Gene Killian

No. 60
- Position: Guard

Personal information
- Born: September 22, 1952 (age 73) Tampa, Florida, U.S.
- Listed height: 6 ft 4 in (1.93 m)
- Listed weight: 250 lb (113 kg)

Career information
- High school: Brandon (FL)
- College: Tennessee
- NFL draft: 1974: 16th round, 413th overall pick

Career history
- Dallas Cowboys (1974); San Diego Chargers (1975)*; New Orleans Saints (1976)*;
- * Offseason or practice squad member only

Career NFL statistics
- Games played: 7
- Stats at Pro Football Reference

= Gene Killian =

American football player (born 1952)

Lowell Eugene Killian (born September 22, 1952) is an American former professional football player who was an offensive guard for the Dallas Cowboys of the National Football League (NFL). He played college football for the Tennessee Volunteers.

==Early life==
Killian attended Brandon High School, where he practiced football and track.

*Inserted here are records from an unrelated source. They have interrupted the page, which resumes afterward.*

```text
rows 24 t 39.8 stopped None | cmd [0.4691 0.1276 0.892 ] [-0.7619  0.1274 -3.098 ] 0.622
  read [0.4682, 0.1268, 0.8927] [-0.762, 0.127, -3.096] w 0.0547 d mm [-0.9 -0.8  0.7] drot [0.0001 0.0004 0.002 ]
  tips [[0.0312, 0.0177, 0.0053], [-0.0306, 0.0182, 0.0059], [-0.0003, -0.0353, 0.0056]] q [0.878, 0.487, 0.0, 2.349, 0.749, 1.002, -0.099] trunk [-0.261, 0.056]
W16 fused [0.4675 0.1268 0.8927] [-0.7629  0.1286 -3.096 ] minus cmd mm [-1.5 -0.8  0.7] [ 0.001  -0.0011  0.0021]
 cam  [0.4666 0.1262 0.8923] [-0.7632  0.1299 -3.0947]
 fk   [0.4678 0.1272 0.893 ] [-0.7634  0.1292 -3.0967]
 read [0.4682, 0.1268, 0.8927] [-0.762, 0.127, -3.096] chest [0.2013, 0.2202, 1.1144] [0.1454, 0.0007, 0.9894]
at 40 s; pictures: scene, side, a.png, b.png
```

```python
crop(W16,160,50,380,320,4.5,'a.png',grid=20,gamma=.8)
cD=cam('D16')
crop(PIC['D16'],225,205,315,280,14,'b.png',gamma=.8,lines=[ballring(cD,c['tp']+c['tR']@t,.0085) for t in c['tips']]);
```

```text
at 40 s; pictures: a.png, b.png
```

He accepted a football scholarship from the University of Tennessee. As a junior, he was named a starter at offensive tackle.

As a senior, he was the starter at left tackle, before being lost for the season with a knee injury he suffered in the fourth game against the University of Kansas. He was replaced with Paul Johnson who was moved from center.

In track, he competed in the shot put.

==Professional career==
===Dallas Cowboys===
Killian was selected by the Dallas Cowboys in the 16th round (413th overall) of the 1974 NFL draft. He was a backup offensive guard. He was considered to be a very good athlete, in the season finale against the Oakland Raiders, he tackled linebacker Phil Villapiano from behind, after he returned a Cowboys fumble 27 yards. He was waived on August 13, 1975.

===San Diego Chargers===
On August 13, 1975, Killian was claimed off waivers by the San Diego Chargers. On August 19, he was released after failing his physical examination.

===New Orleans Saints===
In 1976, Killian was signed as a free agent by the New Orleans Saints. He was released on September 7.